Tobias ne l’aurait jamais cru possible, mais le bruit des insectes était ici encore plus fort qu’auparavant, car doublé par le coassement incessant de grenouilles invisibles. Il devait bien y en avoir des milliers, sinon des millions, estima Tobias tant il en entendait partout autour de lui.

Puis Lily sauta de Lycan pour approcher du rivage et lorsqu’elle s’immobilisa devant un ponton de planches vermoulues, Tobias remarqua la présence d’une cabane dissimulée sous d’immenses feuilles.

Un homme à la barbe grise en sortit et parut surpris, d’abord par la chevelure bleue puis par l’âge de son visiteur. Son étonnement redoubla lorsqu’il aperçut la horde qui l’accompagnait et il fit un pas en arrière, effrayé, avant que Lily ne le rassure en lui expliquant qu’il n’avait rien à craindre. Elle l’informa de leur désir de rejoindre Mangroz et il siffla :

– Va f’lloir ’ttendre un bout d’moment alors ! Pass’qu’avec toute ça d’passagers mon bac s’ra pô assez ! J’vais d’mander les p’niches plutôt ! S’non vos bêtes là, elles travers’ront pô !

Tobias se pencha vers Matt pour lui chuchoter :

– J’espère qu’ils parlent pas tous comme ça à Mangroz sinon je vais rien comprendre !

Matt lui adressa un clin d’œil complice.

Tous les cavaliers patientèrent longuement, entre les chiens allongés qui haletaient de chaleur, de fatigue et de soif, tandis que cette fois le crépuscule tombait pour de bon. Ils virent enfin arriver deux embarcations de plus de six mètres, encadrées par deux torches à la proue et à la poupe et manœuvrées chacune par deux hommes poussant sur des perches.

Lily échangea des faces d’Oz contre leur traversée, sous le regard circonspect et un peu inquiet des quatre bateliers qui voyaient embarquer les masses énormes des chiens.

Ils étaient très lourds et les marins donnèrent des perches aux Pans pour qu’ils les aident à pousser sur le fond des canaux afin de quitter le rivage et d’avancer dans le dédale qui s’étendait devant eux.

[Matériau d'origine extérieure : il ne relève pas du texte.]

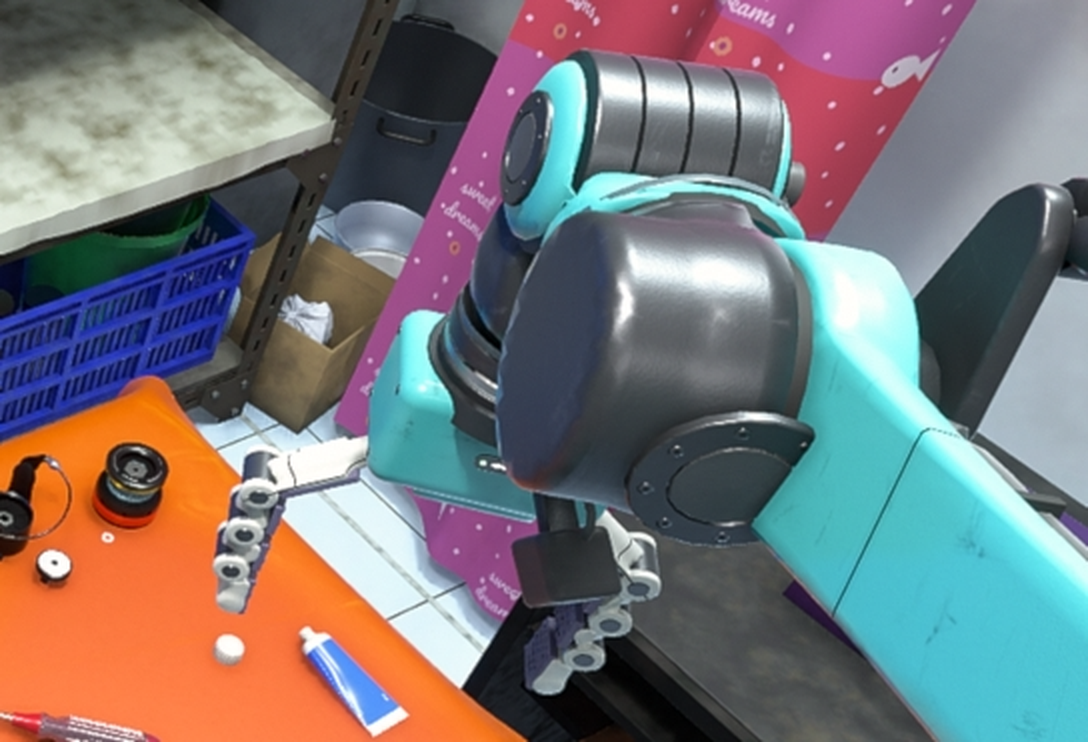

Tobias et Matt se tenaient sur l’avant d’une des deux péniches et ils remarquèrent en même temps que les torches dégageaient une odeur assez forte de citronnelle.

Lily, à qui ce détail n’avait pas échappé, se tourna vers l’un des hommes :

– Nous n’avons pas trouvé de pulpe de citronnelle en arrivant dans la jungle alors qu’il y en a partout d’habitude, vous savez pourquoi ?

– Les cloportes les coupent à la base, répondit sombrement l’homme.

– Les cloportes ? Mais… pourquoi ?

– Ils se nourrissent des carcasses en putréfaction laissées par les MousTiques.

– Et alors ?

Ambre intervint :

– Si les MousTiques ont plus à manger, les cloportes aussi ! Ils se rendent service !

– Quoi ? Les cloportes et les MousTiques ? s’étonna Lily. Depuis quand les espèces discutent-elles ensemble ? On n’a jamais vu ça !

– Non, elles ne parlent pas, mais elles s’adaptent les unes aux autres. C’est de la symbiose ! Deux espèces qui s’associent pour survivre.

– Jamais entendu parler de ça, fit Lily, ébahie.

– Par exemple toi, dans tes intestins, pour mieux digérer et te protéger d’autres espèces invasives tu as environ un kilo de bactéries qui se nourrissent de ce que tu absorbes. C’est donnant-donnant.

– Les hommes se rassemblent et s’organisent, ajouta le batelier, faut bien que les bêtes en fassent autant.

– Alors il n’y a plus du tout de citronnelle pour se protéger ? demanda Lily.

– Pour l’instant il en reste encore au nord et à l’ouest. Et maintenant on la cultive nous-mêmes aussi.

Tobias était captivé par cette histoire de symbiose. Le monde ne cessait de s’adapter à une vitesse folle depuis la Tempête. La nature avait repris des forces, elle avait été dopée par ces quelques heures de déchaînement intense. Les cartes étaient redistribuées. À présent, c’était à l’homme de s’adapter, et très rapidement de surcroît. Ce n’était pas vraiment une guerre, songea-t-il, mais un vaste plateau de jeu stratégique où il fallait apprendre à bien placer ses pions, non pour triompher de l’autre, mais juste pour survivre.